- Born: 1936 (age 89–90) Babruisk, Byelorussian SSR, Soviet Union
- Known for: Soviet Belarusian dissident

= Michaš Kukabaka =

Michaš Kukabaka (also known as Mikhail Kukobaka; born 1936) is a Soviet Belarusian dissident described as "the last Soviet political prisoner in the USSR".

== Early years ==
Kukabaka was born in Babrujsk, Soviet Belarus. He grew up in an orphanage, as his father was killed during World War II, and his mother died after the war. He graduated from a vocational school.

== Dissident activities ==
In 1968, he publicly declared his disagreement with the invasion of Czechoslovakia by the Soviet and Warsaw Pact troops and handed over his article condemning the invasion to the Deputy Consul General of Czechoslovakia asking him to forward it to the West.

He was the author of a number of publications that were distributed by samizdat in the 1970s. His signatures were under numerous human rights documents of this time. In 1977, he announced the renunciation of his Soviet citizenship.

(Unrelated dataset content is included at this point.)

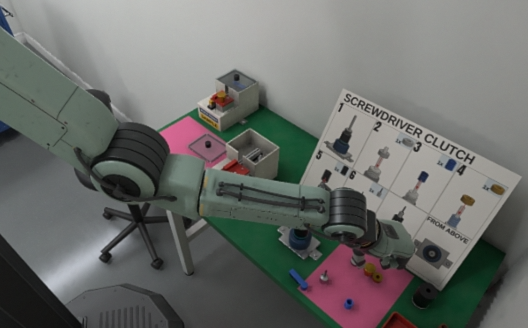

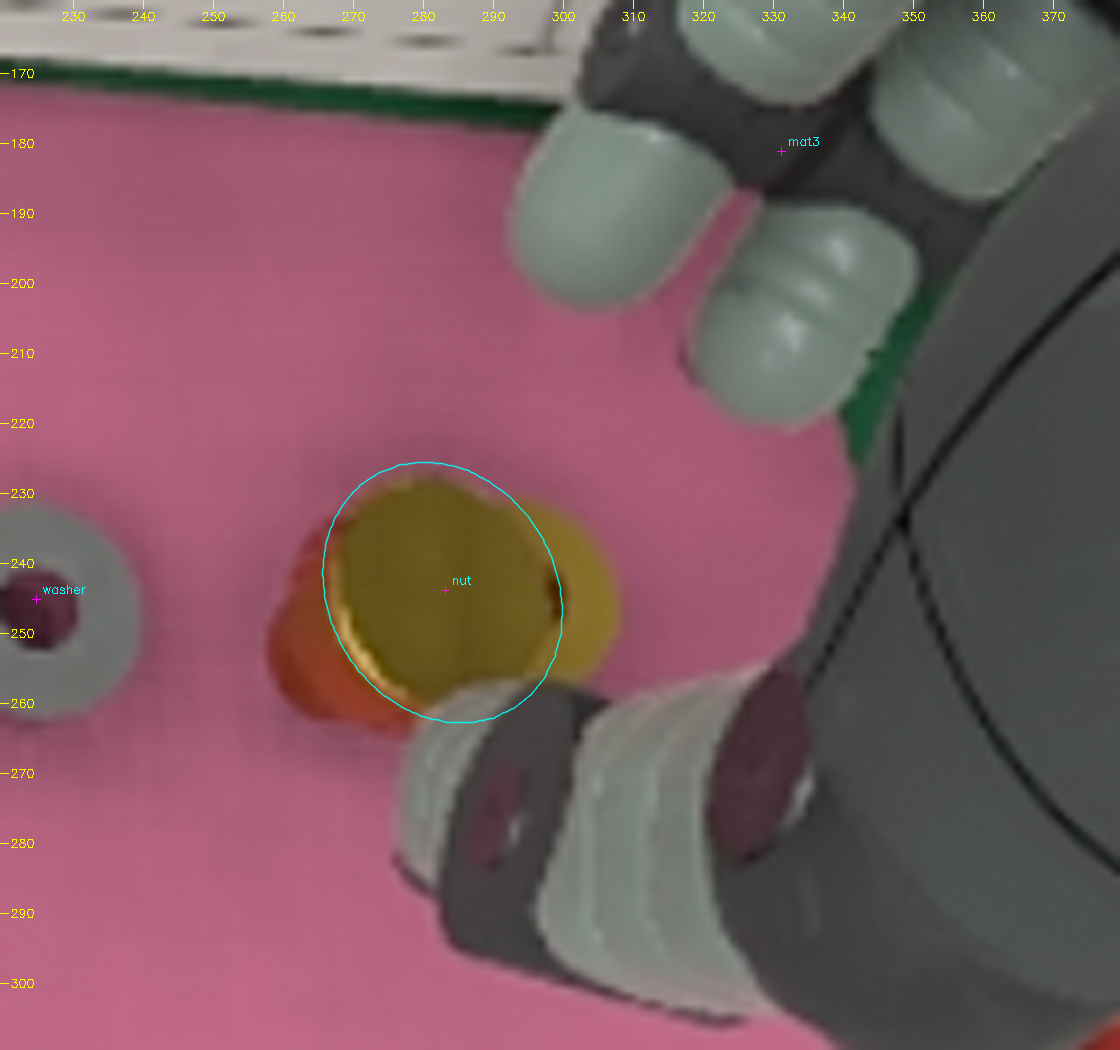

In 1978 he wrote an essay The Stolen Fatherland, dedicated to the ongoing russification of Soviet Belarus. The essay was smuggled to the West, read out by the radio station Deutsche Welle and published in various émigré publications. For this essay, Kukabaka was accused by the Soviet authorities of distorting "Leninist national policy."

== Persecution and support ==
Kukabaka was first arrested in 1970  and endured a total of approximately 17 years in prisons, compulsory mental hospitals and labour camps. He refused to write petitions for clemency.

Academician Andrei Sakharov did a lot to inform the public and assess the situation of Kukabaka, with other Soviet dissidents Viktor Nekipelov, Grigory Podyapolsky and Maria Petrenko also expressing their support.

A public campaign was organised in the West in defence of Kukabaka, with publications in the New York Times, and programmes by Radio Liberty. The Belarusian diaspora in the United States created the "Committee of Prisoners of Conscience in Belarus“,  with the Belarusian diaspora in other countries also active in expressing their support. Trade unions in England and Denmark protested against his incarceration. US Congressman Bill Green highlighted Kukabaka's story in a special note addressed to the Congress, with Senator Robert Dole also supporting the prisoner.

== Release and life after it ==
In 1988 Kukabaka was the last prisoner convicted under the article "anti-Soviet agitation and propaganda". He was ultimately pardoned and released on 2 December of that year.

He continued his human rights activities after the dissolution of the Soviet Union and, in particular, was critical of the political regimes in Russia and Belarus.